An exercise to build confidence

Following the steps below you can support your child in building on their past successes and using these as the foundation for future success.

This exercise begins by encouraging your child to recall a time when they were successful – each time we recall a positive and successful event we can recall the feelings associated with them – and as we know the brain doesn’t know the difference between the imagined and the reality, it is as if we have had that positive experience again.

We also know that when we have positive thoughts (one of our 3Ps) our brain delivers serotonin making us feel calmer, more in control and more able to cope with day-to-day life.  This also enables your child to move from the anxious part of their brain to the part of the brain that is able to view the challenge more positively and make a proper assessment.

Ask your child to recall a time when they felt really successful (it can be any time – not necessarily linked to the things making them anxious right now).

  • Ask them to close their eyes and vividly recall that event in as much details as possible – imagine they are back there now in their mind.
  • Ask them to describe, in detail what they can see – colours, images, objects, people etc.
  • Ask them to describe what they can hear – sounds, voices, positive feedback, own self talk in head etc
  • Ask them to recall how they felt – describe those feelings (confidence, proud, excited etc).

Keeping them with their eyes closed, still imagining the memory, ask them to see if they can make those feelings even stronger:

  • Ask them to tell you when they are a 10/10 for strength of feelings.
  • When they have reached 10/10 ask them to picture a colour that represents those feelings for them.

Ask them to imagine they can now breathe that colour in and feel it filling their whole body. 

  • Let them practice breathing in the colour for a few moments and enjoying how confident they are feeling.
  • When your child has fully and positively connected with that memory their brain will given them a lovely dose of feel-good chemicals and they should be ready to see themselves succeeding again with the future event.

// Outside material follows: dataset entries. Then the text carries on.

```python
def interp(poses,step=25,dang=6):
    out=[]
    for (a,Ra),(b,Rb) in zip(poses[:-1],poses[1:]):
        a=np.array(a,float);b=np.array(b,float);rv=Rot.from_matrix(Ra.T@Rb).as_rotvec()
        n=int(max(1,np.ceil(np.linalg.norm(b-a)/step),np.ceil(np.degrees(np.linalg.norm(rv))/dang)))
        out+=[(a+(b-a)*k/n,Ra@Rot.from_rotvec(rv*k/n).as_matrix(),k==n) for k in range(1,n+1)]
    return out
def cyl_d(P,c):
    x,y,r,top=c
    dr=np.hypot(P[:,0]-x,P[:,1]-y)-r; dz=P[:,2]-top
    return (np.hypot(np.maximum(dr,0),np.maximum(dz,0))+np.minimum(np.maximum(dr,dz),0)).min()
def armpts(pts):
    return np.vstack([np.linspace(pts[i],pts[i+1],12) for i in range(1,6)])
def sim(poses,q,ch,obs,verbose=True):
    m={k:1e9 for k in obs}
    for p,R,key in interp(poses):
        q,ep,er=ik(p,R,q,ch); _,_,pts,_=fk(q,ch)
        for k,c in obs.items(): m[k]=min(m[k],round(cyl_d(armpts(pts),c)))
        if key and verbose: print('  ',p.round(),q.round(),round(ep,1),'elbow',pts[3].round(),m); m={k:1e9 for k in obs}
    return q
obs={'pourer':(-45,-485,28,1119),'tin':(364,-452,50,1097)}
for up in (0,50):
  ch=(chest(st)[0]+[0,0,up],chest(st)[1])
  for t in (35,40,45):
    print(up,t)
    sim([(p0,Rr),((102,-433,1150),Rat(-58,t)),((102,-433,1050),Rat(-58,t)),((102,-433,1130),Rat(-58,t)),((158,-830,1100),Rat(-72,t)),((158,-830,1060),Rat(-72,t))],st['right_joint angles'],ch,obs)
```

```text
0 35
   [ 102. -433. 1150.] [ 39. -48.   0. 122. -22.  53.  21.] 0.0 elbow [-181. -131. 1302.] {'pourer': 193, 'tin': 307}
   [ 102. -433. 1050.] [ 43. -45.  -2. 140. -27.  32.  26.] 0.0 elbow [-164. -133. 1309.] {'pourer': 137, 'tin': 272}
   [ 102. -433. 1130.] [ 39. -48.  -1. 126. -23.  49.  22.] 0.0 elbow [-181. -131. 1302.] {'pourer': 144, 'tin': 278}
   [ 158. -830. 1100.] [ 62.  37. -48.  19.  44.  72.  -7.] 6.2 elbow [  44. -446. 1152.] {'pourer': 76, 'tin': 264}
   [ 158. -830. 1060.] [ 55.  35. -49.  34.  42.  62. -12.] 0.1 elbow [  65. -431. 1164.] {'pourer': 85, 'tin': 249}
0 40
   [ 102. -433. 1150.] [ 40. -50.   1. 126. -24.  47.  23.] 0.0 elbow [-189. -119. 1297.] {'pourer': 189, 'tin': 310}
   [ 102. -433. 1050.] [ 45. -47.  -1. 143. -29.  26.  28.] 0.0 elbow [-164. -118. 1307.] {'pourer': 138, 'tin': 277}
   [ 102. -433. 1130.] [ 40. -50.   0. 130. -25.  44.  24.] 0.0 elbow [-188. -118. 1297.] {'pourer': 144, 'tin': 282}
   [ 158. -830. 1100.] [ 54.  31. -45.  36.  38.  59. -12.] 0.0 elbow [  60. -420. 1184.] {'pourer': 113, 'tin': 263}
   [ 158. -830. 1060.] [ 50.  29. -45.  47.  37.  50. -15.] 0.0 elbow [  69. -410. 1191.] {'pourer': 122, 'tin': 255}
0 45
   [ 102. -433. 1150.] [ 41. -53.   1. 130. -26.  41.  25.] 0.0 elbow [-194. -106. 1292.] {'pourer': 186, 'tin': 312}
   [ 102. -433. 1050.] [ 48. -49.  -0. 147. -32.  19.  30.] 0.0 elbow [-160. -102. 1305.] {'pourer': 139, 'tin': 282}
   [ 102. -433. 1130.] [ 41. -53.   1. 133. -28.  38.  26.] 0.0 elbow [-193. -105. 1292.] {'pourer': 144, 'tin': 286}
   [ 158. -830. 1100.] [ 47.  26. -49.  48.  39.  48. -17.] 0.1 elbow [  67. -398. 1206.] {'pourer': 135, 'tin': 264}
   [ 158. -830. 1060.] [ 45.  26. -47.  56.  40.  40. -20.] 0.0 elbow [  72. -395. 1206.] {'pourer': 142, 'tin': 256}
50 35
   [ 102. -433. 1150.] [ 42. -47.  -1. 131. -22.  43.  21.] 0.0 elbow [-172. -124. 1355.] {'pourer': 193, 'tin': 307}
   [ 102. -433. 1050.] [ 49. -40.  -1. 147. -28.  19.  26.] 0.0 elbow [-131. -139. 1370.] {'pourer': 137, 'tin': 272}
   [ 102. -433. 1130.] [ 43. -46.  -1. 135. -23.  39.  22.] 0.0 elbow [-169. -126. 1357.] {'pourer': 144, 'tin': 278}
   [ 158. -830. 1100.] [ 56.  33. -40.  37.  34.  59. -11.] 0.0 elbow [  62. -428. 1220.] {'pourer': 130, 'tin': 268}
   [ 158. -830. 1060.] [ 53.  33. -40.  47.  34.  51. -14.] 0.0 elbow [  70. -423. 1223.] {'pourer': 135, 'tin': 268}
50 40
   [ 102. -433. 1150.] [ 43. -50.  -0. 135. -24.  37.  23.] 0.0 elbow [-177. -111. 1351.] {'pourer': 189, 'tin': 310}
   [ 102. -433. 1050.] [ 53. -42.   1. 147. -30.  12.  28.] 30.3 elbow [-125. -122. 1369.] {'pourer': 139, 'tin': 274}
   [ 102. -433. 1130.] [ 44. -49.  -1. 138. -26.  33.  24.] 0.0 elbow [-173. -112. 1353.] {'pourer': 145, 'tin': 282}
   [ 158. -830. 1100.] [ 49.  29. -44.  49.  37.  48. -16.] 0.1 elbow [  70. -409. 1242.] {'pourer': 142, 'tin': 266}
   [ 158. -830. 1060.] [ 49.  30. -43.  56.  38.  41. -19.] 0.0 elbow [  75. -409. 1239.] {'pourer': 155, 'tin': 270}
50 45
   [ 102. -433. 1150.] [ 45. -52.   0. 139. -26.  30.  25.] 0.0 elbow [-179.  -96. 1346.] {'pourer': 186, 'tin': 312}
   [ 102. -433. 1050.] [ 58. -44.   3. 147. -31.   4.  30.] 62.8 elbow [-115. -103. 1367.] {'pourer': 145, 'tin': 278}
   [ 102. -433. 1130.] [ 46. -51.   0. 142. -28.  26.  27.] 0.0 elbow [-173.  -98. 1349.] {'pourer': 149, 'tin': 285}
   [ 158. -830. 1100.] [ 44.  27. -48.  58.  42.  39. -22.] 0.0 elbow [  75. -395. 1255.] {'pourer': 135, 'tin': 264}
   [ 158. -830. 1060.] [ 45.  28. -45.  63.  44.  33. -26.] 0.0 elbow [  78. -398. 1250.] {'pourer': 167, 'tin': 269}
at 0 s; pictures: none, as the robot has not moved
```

Ask them to keep hold of that feeling and imagine themselves changing the event in their mind to the new situation they were worried about in the first place (singing, reading, performing etc). 

  • Ask them to describe it but going REALLY REALLY WELL!
  • What can they see, hear and how do they feel (same as precious time).
  • Then, in the new situation ask them to breath in their confident colour.

When they imagine the event as they would like it to be, the brain takes note and starts to work on and rehearse that new preferred outcome.

Encourage them to practice this positive visualisation each day in the run up to an event:

  • When they are there for the real event they can bring their colour into their mind, breathe it in and notice how easily they can bring back those successful, confident feelings.

Confidence grows with practice and experience. Confidence in one area of our life does not guarantee confidence in another, but it does give us more confident foundations to build upon. As we encounter new challenges, both as adults and children, we may find that our confidence can wobble but if we stand on our foundations of previous successes (remembering and visualising when we were successful before) we can push into that new challenge and stretch to the next level of confidence and success.

And remember, if they decide to try a new challenge, encourage them, praise them and no matter how it turns out tell them how proud you are that they gave it a go!

One final thought, all these activities (especially around Christmas) are there to be enjoyed, in and of themselves they should be fun – if it’s not fun for your child, then helping them to identify another way they could be involved may help them to build their self-confidence by providing them with their best opportunity to be successful.